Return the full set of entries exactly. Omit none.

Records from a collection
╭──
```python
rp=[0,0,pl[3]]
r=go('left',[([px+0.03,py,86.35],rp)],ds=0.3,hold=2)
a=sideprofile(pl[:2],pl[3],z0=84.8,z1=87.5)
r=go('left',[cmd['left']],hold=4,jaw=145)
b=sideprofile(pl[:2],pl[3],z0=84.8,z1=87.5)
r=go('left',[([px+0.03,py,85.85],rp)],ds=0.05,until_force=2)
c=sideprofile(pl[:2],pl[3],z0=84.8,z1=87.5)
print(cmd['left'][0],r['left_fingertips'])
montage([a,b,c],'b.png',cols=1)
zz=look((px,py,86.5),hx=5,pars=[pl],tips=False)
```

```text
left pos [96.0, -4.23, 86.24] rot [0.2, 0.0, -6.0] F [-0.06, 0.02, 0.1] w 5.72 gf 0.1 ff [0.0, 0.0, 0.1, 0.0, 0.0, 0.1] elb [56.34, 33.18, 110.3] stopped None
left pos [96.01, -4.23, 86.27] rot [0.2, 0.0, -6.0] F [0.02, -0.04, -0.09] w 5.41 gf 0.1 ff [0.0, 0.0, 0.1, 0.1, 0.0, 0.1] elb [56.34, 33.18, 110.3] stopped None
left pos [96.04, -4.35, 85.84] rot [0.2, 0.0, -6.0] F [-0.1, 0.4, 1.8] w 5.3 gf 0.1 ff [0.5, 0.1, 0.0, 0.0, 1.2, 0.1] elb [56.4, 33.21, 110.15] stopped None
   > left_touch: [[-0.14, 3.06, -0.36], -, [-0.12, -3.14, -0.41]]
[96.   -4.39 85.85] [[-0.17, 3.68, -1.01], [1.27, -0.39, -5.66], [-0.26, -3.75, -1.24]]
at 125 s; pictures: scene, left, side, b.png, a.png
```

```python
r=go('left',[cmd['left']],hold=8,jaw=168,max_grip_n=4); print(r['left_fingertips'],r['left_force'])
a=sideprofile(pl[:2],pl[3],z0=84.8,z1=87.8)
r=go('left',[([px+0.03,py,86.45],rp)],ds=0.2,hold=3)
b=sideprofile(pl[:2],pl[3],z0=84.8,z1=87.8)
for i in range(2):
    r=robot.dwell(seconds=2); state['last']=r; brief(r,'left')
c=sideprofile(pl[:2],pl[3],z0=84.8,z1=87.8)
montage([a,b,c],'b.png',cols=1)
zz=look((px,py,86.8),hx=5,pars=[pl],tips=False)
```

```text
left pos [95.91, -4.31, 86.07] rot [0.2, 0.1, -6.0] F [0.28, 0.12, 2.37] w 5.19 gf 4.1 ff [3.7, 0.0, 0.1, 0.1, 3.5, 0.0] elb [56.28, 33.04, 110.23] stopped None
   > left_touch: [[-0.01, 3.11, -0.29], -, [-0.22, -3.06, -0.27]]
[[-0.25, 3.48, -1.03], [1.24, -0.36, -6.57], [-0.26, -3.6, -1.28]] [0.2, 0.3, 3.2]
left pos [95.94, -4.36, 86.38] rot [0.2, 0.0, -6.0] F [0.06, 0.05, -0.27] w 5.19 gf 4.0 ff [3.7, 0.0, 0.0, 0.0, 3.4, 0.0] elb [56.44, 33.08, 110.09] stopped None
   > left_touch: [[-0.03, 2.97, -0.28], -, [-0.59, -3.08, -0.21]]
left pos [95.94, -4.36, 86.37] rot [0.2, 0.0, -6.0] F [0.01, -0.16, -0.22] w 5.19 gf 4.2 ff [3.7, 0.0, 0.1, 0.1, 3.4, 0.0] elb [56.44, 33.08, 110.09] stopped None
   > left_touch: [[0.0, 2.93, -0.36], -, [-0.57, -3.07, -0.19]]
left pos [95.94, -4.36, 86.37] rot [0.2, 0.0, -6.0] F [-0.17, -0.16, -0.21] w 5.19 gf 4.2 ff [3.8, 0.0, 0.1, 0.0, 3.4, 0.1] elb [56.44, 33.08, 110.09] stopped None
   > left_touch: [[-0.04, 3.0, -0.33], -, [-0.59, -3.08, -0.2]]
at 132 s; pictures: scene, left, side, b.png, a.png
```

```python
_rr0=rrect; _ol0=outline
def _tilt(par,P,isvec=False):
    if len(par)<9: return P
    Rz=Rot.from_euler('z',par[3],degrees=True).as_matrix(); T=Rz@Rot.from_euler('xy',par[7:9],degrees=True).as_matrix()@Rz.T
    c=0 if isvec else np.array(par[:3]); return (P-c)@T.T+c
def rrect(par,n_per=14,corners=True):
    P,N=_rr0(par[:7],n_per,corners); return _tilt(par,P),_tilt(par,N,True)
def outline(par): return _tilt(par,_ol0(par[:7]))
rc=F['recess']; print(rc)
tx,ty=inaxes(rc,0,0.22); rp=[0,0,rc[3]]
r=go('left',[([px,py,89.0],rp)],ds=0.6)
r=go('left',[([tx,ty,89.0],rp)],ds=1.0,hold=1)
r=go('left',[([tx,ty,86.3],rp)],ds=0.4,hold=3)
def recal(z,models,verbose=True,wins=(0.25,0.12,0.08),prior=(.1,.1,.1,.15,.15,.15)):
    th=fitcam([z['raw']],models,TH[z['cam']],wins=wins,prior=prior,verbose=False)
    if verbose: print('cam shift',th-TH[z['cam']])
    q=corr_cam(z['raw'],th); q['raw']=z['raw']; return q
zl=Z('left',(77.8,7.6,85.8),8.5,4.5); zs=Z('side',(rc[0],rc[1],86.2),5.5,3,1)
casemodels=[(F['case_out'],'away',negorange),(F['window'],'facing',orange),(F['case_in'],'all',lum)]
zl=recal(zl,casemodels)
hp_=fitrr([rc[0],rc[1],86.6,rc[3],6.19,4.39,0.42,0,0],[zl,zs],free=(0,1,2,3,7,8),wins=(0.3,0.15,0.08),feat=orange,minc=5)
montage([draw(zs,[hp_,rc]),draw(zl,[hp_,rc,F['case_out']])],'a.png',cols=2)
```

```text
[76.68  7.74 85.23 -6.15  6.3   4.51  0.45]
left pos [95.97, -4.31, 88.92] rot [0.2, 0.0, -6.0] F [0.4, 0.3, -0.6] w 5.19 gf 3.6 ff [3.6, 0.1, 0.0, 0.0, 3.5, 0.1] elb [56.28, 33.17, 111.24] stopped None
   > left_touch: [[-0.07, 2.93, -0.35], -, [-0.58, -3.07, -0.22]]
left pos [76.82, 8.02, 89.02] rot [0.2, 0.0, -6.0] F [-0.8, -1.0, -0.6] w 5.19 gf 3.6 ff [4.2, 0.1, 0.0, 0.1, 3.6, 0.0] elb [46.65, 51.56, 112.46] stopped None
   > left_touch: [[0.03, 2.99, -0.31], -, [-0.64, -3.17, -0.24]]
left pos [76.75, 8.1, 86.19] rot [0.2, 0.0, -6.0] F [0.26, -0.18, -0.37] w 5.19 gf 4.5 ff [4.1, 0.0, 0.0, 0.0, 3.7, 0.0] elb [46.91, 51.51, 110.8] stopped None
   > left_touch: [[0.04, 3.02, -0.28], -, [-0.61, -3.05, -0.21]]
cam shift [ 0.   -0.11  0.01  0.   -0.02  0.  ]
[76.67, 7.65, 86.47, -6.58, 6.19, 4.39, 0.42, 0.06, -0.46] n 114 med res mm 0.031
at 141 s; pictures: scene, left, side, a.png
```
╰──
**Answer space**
```python
rp=[0,0,pl[3]]
r=go('left',[([px+0.03,py,86.35],rp)],ds=0.3,hold=2)
a=sideprofile(pl[:2],pl[3],z0=84.8,z1=87.5)
r=go('left',[cmd['left']],hold=4,jaw=145)
b=sideprofile(pl[:2],pl[3],z0=84.8,z1=87.5)
r=go('left',[([px+0.03,py,85.85],rp)],ds=0.05,until_force=2)
c=sideprofile(pl[:2],pl[3],z0=84.8,z1=87.5)
print(cmd['left'][0],r['left_fingertips'])
montage([a,b,c],'b.png',cols=1)
zz=look((px,py,86.5),hx=5,pars=[pl],tips=False)
```

```text
left pos [96.0, -4.23, 86.24] rot [0.2, 0.0, -6.0] F [-0.06, 0.02, 0.1] w 5.72 gf 0.1 ff [0.0, 0.0, 0.1, 0.0, 0.0, 0.1] elb [56.34, 33.18, 110.3] stopped None
left pos [96.01, -4.23, 86.27] rot [0.2, 0.0, -6.0] F [0.02, -0.04, -0.09] w 5.41 gf 0.1 ff [0.0, 0.0, 0.1, 0.1, 0.0, 0.1] elb [56.34, 33.18, 110.3] stopped None
left pos [96.04, -4.35, 85.84] rot [0.2, 0.0, -6.0] F [-0.1, 0.4, 1.8] w 5.3 gf 0.1 ff [0.5, 0.1, 0.0, 0.0, 1.2, 0.1] elb [56.4, 33.21, 110.15] stopped None
   > left_touch: [[-0.14, 3.06, -0.36], -, [-0.12, -3.14, -0.41]]
[96.   -4.39 85.85] [[-0.17, 3.68, -1.01], [1.27, -0.39, -5.66], [-0.26, -3.75, -1.24]]
at 125 s; pictures: scene, left, side, b.png, a.png
```

```python
r=go('left',[cmd['left']],hold=8,jaw=168,max_grip_n=4); print(r['left_fingertips'],r['left_force'])
a=sideprofile(pl[:2],pl[3],z0=84.8,z1=87.8)
r=go('left',[([px+0.03,py,86.45],rp)],ds=0.2,hold=3)
b=sideprofile(pl[:2],pl[3],z0=84.8,z1=87.8)
for i in range(2):
    r=robot.dwell(seconds=2); state['last']=r; brief(r,'left')
c=sideprofile(pl[:2],pl[3],z0=84.8,z1=87.8)
montage([a,b,c],'b.png',cols=1)
zz=look((px,py,86.8),hx=5,pars=[pl],tips=False)
```

```text
left pos [95.91, -4.31, 86.07] rot [0.2, 0.1, -6.0] F [0.28, 0.12, 2.37] w 5.19 gf 4.1 ff [3.7, 0.0, 0.1, 0.1, 3.5, 0.0] elb [56.28, 33.04, 110.23] stopped None
   > left_touch: [[-0.01, 3.11, -0.29], -, [-0.22, -3.06, -0.27]]
[[-0.25, 3.48, -1.03], [1.24, -0.36, -6.57], [-0.26, -3.6, -1.28]] [0.2, 0.3, 3.2]
left pos [95.94, -4.36, 86.38] rot [0.2, 0.0, -6.0] F [0.06, 0.05, -0.27] w 5.19 gf 4.0 ff [3.7, 0.0, 0.0, 0.0, 3.4, 0.0] elb [56.44, 33.08, 110.09] stopped None
   > left_touch: [[-0.03, 2.97, -0.28], -, [-0.59, -3.08, -0.21]]
left pos [95.94, -4.36, 86.37] rot [0.2, 0.0, -6.0] F [0.01, -0.16, -0.22] w 5.19 gf 4.2 ff [3.7, 0.0, 0.1, 0.1, 3.4, 0.0] elb [56.44, 33.08, 110.09] stopped None
   > left_touch: [[0.0, 2.93, -0.36], -, [-0.57, -3.07, -0.19]]
left pos [95.94, -4.36, 86.37] rot [0.2, 0.0, -6.0] F [-0.17, -0.16, -0.21] w 5.19 gf 4.2 ff [3.8, 0.0, 0.1, 0.0, 3.4, 0.1] elb [56.44, 33.08, 110.09] stopped None
   > left_touch: [[-0.04, 3.0, -0.33], -, [-0.59, -3.08, -0.2]]
at 132 s; pictures: scene, left, side, b.png, a.png
```

```python
_rr0=rrect; _ol0=outline
def _tilt(par,P,isvec=False):
    if len(par)<9: return P
    Rz=Rot.from_euler('z',par[3],degrees=True).as_matrix(); T=Rz@Rot.from_euler('xy',par[7:9],degrees=True).as_matrix()@Rz.T
    c=0 if isvec else np.array(par[:3]); return (P-c)@T.T+c
def rrect(par,n_per=14,corners=True):
    P,N=_rr0(par[:7],n_per,corners); return _tilt(par,P),_tilt(par,N,True)
def outline(par): return _tilt(par,_ol0(par[:7]))
rc=F['recess']; print(rc)
tx,ty=inaxes(rc,0,0.22); rp=[0,0,rc[3]]
r=go('left',[([px,py,89.0],rp)],ds=0.6)
r=go('left',[([tx,ty,89.0],rp)],ds=1.0,hold=1)
r=go('left',[([tx,ty,86.3],rp)],ds=0.4,hold=3)
def recal(z,models,verbose=True,wins=(0.25,0.12,0.08),prior=(.1,.1,.1,.15,.15,.15)):
    th=fitcam([z['raw']],models,TH[z['cam']],wins=wins,prior=prior,verbose=False)
    if verbose: print('cam shift',th-TH[z['cam']])
    q=corr_cam(z['raw'],th); q['raw']=z['raw']; return q
zl=Z('left',(77.8,7.6,85.8),8.5,4.5); zs=Z('side',(rc[0],rc[1],86.2),5.5,3,1)
casemodels=[(F['case_out'],'away',negorange),(F['window'],'facing',orange),(F['case_in'],'all',lum)]
zl=recal(zl,casemodels)
hp_=fitrr([rc[0],rc[1],86.6,rc[3],6.19,4.39,0.42,0,0],[zl,zs],free=(0,1,2,3,7,8),wins=(0.3,0.15,0.08),feat=orange,minc=5)
montage([draw(zs,[hp_,rc]),draw(zl,[hp_,rc,F['case_out']])],'a.png',cols=2)
```

```text
[76.68  7.74 85.23 -6.15  6.3   4.51  0.45]
left pos [95.97, -4.31, 88.92] rot [0.2, 0.0, -6.0] F [0.4, 0.3, -0.6] w 5.19 gf 3.6 ff [3.6, 0.1, 0.0, 0.0, 3.5, 0.1] elb [56.28, 33.17, 111.24] stopped None
   > left_touch: [[-0.07, 2.93, -0.35], -, [-0.58, -3.07, -0.22]]
left pos [76.82, 8.02, 89.02] rot [0.2, 0.0, -6.0] F [-0.8, -1.0, -0.6] w 5.19 gf 3.6 ff [4.2, 0.1, 0.0, 0.1, 3.6, 0.0] elb [46.65, 51.56, 112.46] stopped None
   > left_touch: [[0.03, 2.99, -0.31], -, [-0.64, -3.17, -0.24]]
left pos [76.75, 8.1, 86.19] rot [0.2, 0.0, -6.0] F [0.26, -0.18, -0.37] w 5.19 gf 4.5 ff [4.1, 0.0, 0.0, 0.0, 3.7, 0.0] elb [46.91, 51.51, 110.8] stopped None
   > left_touch: [[0.04, 3.02, -0.28], -, [-0.61, -3.05, -0.21]]
cam shift [ 0.   -0.11  0.01  0.   -0.02  0.  ]
[76.67, 7.65, 86.47, -6.58, 6.19, 4.39, 0.42, 0.06, -0.46] n 114 med res mm 0.031
at 141 s; pictures: scene, left, side, a.png
```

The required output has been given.